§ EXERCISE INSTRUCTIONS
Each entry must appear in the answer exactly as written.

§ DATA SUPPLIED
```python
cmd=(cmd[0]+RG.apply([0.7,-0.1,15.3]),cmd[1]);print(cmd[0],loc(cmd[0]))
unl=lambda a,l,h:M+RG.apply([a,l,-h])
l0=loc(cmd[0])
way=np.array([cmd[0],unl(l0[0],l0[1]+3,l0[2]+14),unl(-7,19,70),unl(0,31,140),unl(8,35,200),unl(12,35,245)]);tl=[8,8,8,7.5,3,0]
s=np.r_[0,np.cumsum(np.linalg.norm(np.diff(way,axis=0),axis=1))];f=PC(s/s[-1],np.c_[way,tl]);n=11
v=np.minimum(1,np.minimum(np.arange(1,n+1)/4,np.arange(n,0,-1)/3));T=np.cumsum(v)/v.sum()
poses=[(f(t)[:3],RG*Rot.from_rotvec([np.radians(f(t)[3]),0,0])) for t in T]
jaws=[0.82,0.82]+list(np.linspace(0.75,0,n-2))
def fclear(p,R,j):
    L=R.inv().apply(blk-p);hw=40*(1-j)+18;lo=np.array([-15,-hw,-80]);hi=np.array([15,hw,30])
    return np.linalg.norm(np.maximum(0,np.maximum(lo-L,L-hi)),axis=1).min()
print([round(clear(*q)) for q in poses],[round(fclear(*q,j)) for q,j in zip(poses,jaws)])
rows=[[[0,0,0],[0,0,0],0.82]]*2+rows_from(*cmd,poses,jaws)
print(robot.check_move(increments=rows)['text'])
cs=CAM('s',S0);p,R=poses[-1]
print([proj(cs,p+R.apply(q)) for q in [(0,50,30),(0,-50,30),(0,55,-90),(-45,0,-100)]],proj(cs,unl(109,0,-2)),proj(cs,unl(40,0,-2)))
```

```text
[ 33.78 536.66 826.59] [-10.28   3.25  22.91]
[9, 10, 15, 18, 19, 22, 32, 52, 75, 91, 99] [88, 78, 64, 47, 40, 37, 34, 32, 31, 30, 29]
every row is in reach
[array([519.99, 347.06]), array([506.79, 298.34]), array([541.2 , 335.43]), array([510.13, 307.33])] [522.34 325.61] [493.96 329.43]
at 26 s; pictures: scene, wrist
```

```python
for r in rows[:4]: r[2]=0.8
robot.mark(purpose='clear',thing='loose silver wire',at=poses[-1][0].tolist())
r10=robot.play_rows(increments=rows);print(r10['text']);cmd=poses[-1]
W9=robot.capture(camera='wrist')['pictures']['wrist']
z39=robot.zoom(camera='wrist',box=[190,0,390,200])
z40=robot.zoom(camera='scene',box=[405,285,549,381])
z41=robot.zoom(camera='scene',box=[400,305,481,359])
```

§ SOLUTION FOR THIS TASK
```python
cmd=(cmd[0]+RG.apply([0.7,-0.1,15.3]),cmd[1]);print(cmd[0],loc(cmd[0]))
unl=lambda a,l,h:M+RG.apply([a,l,-h])
l0=loc(cmd[0])
way=np.array([cmd[0],unl(l0[0],l0[1]+3,l0[2]+14),unl(-7,19,70),unl(0,31,140),unl(8,35,200),unl(12,35,245)]);tl=[8,8,8,7.5,3,0]
s=np.r_[0,np.cumsum(np.linalg.norm(np.diff(way,axis=0),axis=1))];f=PC(s/s[-1],np.c_[way,tl]);n=11
v=np.minimum(1,np.minimum(np.arange(1,n+1)/4,np.arange(n,0,-1)/3));T=np.cumsum(v)/v.sum()
poses=[(f(t)[:3],RG*Rot.from_rotvec([np.radians(f(t)[3]),0,0])) for t in T]
jaws=[0.82,0.82]+list(np.linspace(0.75,0,n-2))
def fclear(p,R,j):
    L=R.inv().apply(blk-p);hw=40*(1-j)+18;lo=np.array([-15,-hw,-80]);hi=np.array([15,hw,30])
    return np.linalg.norm(np.maximum(0,np.maximum(lo-L,L-hi)),axis=1).min()
print([round(clear(*q)) for q in poses],[round(fclear(*q,j)) for q,j in zip(poses,jaws)])
rows=[[[0,0,0],[0,0,0],0.82]]*2+rows_from(*cmd,poses,jaws)
print(robot.check_move(increments=rows)['text'])
cs=CAM('s',S0);p,R=poses[-1]
print([proj(cs,p+R.apply(q)) for q in [(0,50,30),(0,-50,30),(0,55,-90),(-45,0,-100)]],proj(cs,unl(109,0,-2)),proj(cs,unl(40,0,-2)))
```

```text
[ 33.78 536.66 826.59] [-10.28   3.25  22.91]
[9, 10, 15, 18, 19, 22, 32, 52, 75, 91, 99] [88, 78, 64, 47, 40, 37, 34, 32, 31, 30, 29]
every row is in reach
[array([519.99, 347.06]), array([506.79, 298.34]), array([541.2 , 335.43]), array([510.13, 307.33])] [522.34 325.61] [493.96 329.43]
at 26 s; pictures: scene, wrist
```

```python
for r in rows[:4]: r[2]=0.8
robot.mark(purpose='clear',thing='loose silver wire',at=poses[-1][0].tolist())
r10=robot.play_rows(increments=rows);print(r10['text']);cmd=poses[-1]
W9=robot.capture(camera='wrist')['pictures']['wrist']
z39=robot.zoom(camera='wrist',box=[190,0,390,200])
z40=robot.zoom(camera='scene',box=[405,285,549,381])
z41=robot.zoom(camera='scene',box=[400,305,481,359])
```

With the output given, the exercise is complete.